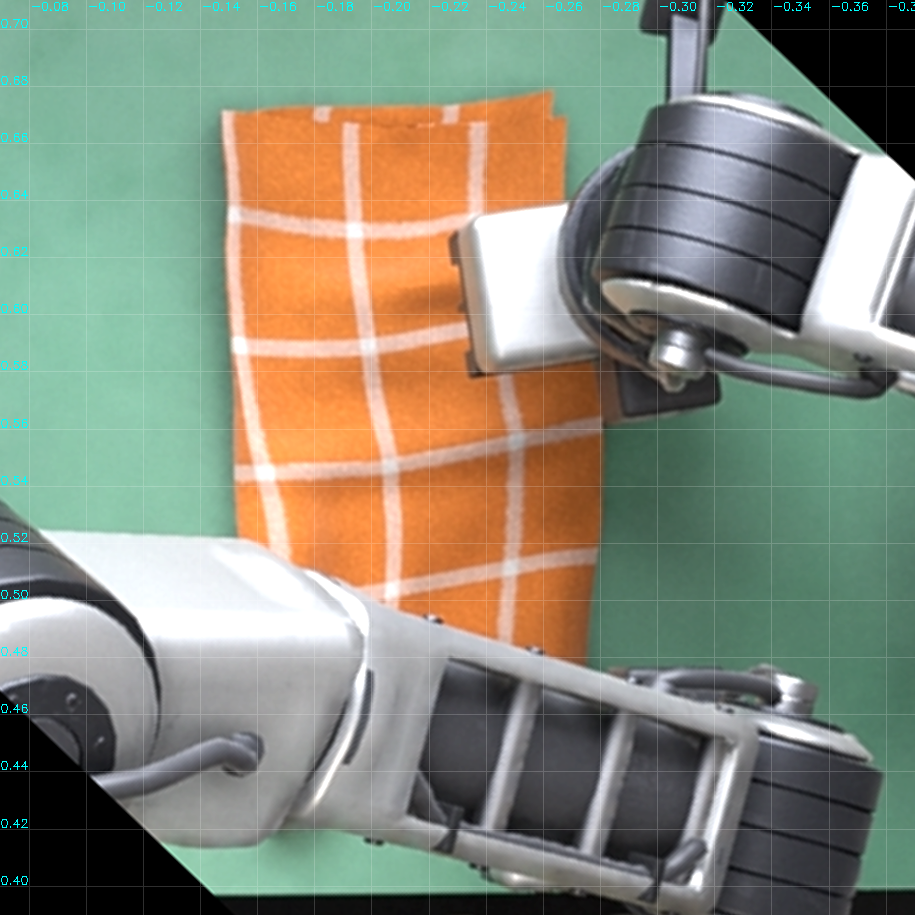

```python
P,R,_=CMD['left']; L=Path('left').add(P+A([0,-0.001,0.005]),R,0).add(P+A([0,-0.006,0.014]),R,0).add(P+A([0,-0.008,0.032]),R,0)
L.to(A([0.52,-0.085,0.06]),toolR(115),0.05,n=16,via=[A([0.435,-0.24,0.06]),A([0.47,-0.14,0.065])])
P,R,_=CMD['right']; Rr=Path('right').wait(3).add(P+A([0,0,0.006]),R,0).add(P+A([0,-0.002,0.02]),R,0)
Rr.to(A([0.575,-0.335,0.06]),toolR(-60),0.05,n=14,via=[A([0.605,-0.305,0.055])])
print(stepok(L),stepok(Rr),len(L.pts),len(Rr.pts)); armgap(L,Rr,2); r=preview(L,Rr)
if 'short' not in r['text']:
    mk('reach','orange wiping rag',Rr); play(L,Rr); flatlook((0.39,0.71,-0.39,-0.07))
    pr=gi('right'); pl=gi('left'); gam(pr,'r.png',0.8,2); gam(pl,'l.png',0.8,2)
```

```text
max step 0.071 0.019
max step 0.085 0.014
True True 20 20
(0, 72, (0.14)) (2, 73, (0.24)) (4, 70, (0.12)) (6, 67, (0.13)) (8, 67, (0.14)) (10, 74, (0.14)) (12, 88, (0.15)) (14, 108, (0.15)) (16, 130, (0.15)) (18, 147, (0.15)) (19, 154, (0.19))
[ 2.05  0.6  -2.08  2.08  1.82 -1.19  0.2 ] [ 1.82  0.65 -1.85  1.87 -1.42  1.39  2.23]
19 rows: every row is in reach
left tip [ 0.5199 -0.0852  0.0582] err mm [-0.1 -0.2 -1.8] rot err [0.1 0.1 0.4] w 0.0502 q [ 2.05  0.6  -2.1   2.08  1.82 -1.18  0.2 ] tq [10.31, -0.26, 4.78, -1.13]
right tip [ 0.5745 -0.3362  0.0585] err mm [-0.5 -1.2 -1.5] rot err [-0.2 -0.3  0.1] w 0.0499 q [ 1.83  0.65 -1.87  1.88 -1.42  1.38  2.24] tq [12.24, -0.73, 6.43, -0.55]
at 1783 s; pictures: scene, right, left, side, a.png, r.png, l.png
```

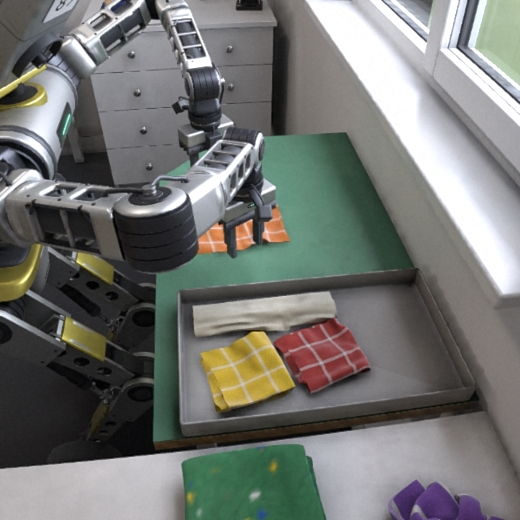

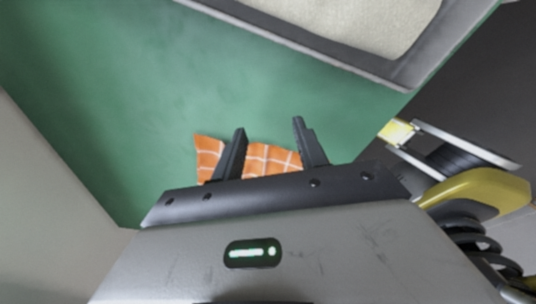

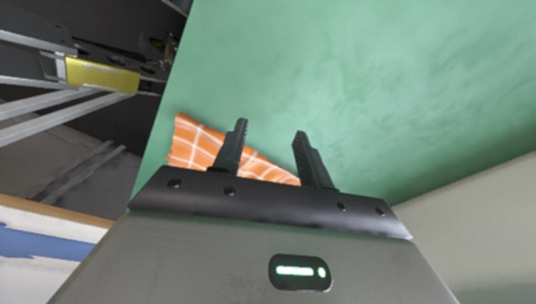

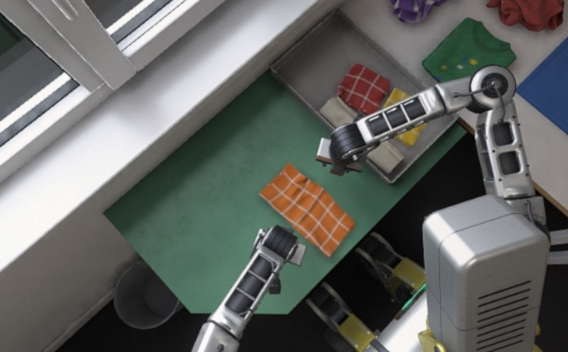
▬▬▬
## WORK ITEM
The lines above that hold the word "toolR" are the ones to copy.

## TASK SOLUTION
L.to(A([0.52,-0.085,0.06]),toolR(115),0.05,n=16,via=[A([0.435,-0.24,0.06]),A([0.47,-0.14,0.065])])
Rr.to(A([0.575,-0.335,0.06]),toolR(-60),0.05,n=14,via=[A([0.605,-0.305,0.055])])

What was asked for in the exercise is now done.